À la fin du jeu, un des hommes me demanda s’il était vrai que des personnes peuvent vivre toute une existence sans jamais connaître leurs talents naturels. Je dus admettre que j’avais des patients très déprimés qui avaient l’impression que leur vie s’écoulait malgré eux. Oui, il me fallut admettre que les Mutants ne pensent pas posséder un talent inné et qu’ils ne réfléchissent au but de leur vie qu’au moment où la mort approche. Des larmes lui montèrent aux yeux et il hocha la tête avec incrédulité. Une pareille chose était bien difficile à croire.

— Comment les Mutants ne voient-ils pas que, si mon chant rend une personne heureuse, je fais du bon travail ? Quand tu aides quelqu’un, tu fais du bon travail. De toute façon, on ne peut aider qu’une personne à la fois.

Je lui demandai s’il avait déjà entendu parler de Jésus.

— Bien sûr, me répondit-il. Les missionnaires enseignaient que Jésus est le fils de Dieu. Notre frère aîné. L’Unité divine sous la forme humaine. Il est l’objet de la plus profonde vénération. L’Un est venu sur la terre il y a très longtemps pour expliquer aux Mutants comment vivre, puisqu’ils l’avaient oublié. Jésus n’est pas venu auprès du Vrai Peuple. Il aurait pu, nous étions là, mais ce n’était pas notre message. Le message de Jésus ne s’adressait pas à nous parce que nous ne l’avions pas oublié, nous vivions déjà Sa vérité. Pour nous, l’Unité divine n’est pas une forme. Les Mutants sont des drogués de la forme. Ils ne peuvent accepter quelque chose d’invisible et d’impalpable. Pour nous, Dieu, Jésus, l’Un, ce n’est pas une essence qui baigne les choses ou est présente à l’intérieur des choses. C’est toute chose !

Pour les membres de la tribu, la vie est mouvement, progression, changement.

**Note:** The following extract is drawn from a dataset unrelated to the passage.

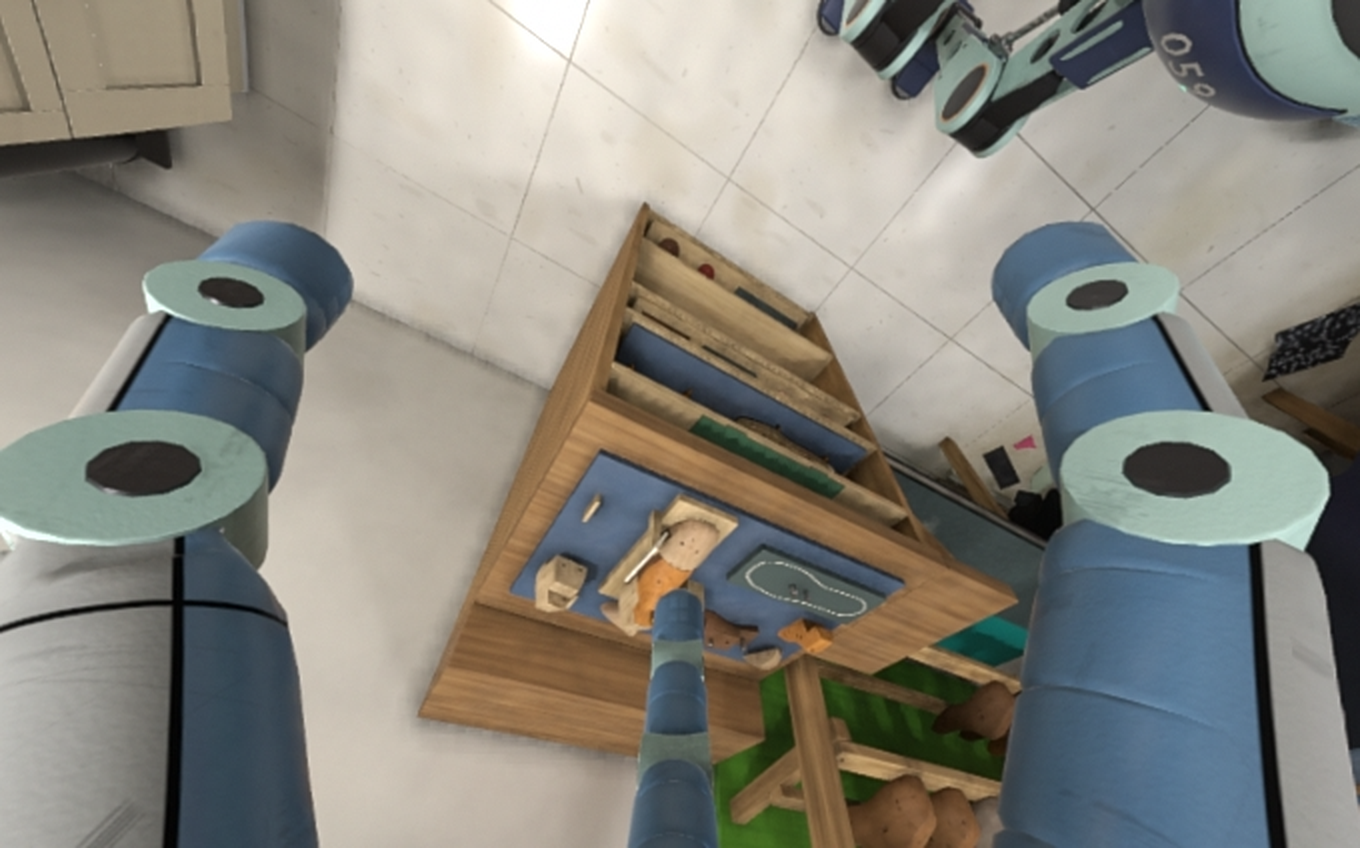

Ils parlent d’un temps vivant et d’un temps non vivant. Les gens ne sont pas vivants quand ils sont en colère, dépressifs, quand ils s’apitoient sur eux-mêmes ou sont hantés par la peur. Tous les gens qui respirent ne sont donc pas vivants : le fait de respirer avertit simplement les autres que le corps ne doit pas être mis en terre ! C’est bien d’essayer d’exprimer des émotions négatives pour vérifier ce qu’on éprouve, mais il n’est pas sage d’en rester là. Quand l’âme habite une forme humaine, on joue – pour voir ce que c’est que d’être heureux ou triste, jaloux ou reconnaissant, etc. Mais on est supposé tirer un enseignement de ces expériences pour finalement savoir discerner souffrance et bien-être.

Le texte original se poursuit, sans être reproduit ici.